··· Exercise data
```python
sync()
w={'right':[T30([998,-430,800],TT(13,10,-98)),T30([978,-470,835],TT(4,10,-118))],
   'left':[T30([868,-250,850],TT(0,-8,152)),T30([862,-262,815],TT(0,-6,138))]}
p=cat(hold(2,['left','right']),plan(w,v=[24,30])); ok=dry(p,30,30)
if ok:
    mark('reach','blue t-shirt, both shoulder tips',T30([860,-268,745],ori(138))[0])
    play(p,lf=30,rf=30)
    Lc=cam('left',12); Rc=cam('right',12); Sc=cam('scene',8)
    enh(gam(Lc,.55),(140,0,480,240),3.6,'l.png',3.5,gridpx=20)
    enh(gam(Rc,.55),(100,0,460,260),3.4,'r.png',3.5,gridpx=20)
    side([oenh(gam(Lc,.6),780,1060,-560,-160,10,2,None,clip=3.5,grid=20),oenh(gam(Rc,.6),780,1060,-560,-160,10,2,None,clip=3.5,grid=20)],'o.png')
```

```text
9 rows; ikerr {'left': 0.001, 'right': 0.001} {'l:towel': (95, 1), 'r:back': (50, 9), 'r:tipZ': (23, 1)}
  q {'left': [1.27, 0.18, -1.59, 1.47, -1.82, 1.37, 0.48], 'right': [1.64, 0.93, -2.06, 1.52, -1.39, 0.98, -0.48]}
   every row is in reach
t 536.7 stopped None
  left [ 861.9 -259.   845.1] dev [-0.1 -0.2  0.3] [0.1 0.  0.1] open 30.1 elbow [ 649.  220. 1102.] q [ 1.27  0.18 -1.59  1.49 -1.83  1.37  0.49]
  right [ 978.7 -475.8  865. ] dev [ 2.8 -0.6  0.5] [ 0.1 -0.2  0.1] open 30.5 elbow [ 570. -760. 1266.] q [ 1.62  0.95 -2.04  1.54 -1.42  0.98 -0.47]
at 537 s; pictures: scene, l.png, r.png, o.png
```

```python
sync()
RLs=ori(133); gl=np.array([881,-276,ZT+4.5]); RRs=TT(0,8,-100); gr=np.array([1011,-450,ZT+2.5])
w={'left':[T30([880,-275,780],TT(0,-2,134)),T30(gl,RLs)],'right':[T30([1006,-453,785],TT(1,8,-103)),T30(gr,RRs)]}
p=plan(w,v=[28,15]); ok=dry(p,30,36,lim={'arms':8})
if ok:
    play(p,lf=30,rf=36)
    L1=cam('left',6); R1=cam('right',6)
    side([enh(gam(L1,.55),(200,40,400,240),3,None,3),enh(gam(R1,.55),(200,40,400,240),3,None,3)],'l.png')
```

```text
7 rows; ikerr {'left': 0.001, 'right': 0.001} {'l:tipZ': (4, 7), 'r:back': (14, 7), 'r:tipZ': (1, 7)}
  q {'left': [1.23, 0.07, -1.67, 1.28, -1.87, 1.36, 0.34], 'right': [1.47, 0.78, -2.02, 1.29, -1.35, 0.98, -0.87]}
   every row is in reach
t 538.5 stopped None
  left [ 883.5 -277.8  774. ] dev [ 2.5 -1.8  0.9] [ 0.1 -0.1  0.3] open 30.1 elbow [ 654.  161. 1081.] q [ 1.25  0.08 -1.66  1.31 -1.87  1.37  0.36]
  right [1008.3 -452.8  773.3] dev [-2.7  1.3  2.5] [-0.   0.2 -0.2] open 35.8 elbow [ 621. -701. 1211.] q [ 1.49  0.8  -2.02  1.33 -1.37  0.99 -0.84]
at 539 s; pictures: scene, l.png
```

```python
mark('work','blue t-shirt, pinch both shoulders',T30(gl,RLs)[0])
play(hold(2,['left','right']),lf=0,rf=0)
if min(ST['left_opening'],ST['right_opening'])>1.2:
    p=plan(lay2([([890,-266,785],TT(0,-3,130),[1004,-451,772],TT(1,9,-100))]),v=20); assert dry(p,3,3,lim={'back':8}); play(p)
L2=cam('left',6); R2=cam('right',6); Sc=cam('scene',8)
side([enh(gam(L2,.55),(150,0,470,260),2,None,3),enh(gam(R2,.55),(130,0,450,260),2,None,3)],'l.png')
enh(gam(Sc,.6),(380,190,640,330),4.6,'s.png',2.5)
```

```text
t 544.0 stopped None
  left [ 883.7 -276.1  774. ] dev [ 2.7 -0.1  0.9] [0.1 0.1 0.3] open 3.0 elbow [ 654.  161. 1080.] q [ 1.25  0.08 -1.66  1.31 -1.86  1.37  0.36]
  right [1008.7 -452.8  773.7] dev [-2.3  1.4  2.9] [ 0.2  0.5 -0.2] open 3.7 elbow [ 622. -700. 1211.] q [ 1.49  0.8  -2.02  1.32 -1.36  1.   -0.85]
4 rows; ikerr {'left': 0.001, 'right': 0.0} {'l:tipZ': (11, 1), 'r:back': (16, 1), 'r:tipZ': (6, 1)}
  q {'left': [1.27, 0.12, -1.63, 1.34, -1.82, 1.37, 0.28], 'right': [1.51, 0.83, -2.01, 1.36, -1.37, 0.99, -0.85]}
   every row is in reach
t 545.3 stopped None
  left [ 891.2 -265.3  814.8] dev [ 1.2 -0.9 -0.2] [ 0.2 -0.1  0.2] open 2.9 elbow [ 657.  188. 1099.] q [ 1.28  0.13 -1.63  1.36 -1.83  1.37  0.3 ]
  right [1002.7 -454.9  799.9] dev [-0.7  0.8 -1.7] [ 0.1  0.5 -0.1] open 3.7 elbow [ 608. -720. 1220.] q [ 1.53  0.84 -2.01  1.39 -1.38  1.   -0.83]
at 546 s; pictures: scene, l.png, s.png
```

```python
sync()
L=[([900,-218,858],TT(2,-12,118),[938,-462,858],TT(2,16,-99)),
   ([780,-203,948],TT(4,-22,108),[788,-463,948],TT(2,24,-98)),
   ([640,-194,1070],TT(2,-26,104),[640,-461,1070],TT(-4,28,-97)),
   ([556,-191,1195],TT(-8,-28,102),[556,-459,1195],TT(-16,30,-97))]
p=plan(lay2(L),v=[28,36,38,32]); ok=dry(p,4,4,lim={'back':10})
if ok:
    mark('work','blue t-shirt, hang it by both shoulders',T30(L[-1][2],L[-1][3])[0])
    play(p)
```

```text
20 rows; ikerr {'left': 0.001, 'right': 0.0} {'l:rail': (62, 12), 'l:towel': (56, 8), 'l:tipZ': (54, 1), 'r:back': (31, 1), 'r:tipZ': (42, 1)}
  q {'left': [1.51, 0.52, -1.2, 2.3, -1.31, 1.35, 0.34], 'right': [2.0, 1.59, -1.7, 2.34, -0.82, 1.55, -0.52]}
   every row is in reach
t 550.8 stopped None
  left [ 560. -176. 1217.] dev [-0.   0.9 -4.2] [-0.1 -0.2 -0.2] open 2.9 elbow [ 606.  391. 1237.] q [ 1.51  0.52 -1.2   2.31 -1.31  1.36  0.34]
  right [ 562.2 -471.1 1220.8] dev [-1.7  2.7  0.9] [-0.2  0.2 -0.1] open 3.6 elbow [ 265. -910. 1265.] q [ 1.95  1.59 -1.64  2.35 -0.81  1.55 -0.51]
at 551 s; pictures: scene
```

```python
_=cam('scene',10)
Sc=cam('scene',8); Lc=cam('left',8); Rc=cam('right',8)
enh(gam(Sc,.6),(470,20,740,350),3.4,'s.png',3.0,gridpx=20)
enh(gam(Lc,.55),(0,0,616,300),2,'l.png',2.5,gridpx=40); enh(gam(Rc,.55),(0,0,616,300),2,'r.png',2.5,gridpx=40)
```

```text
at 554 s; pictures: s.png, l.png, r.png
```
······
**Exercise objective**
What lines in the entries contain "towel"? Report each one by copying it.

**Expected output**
9 rows; ikerr {'left': 0.001, 'right': 0.001} {'l:towel': (95, 1), 'r:back': (50, 9), 'r:tipZ': (23, 1)}
20 rows; ikerr {'left': 0.001, 'right': 0.0} {'l:rail': (62, 12), 'l:towel': (56, 8), 'l:tipZ': (54, 1), 'r:back': (31, 1), 'r:tipZ': (42, 1)}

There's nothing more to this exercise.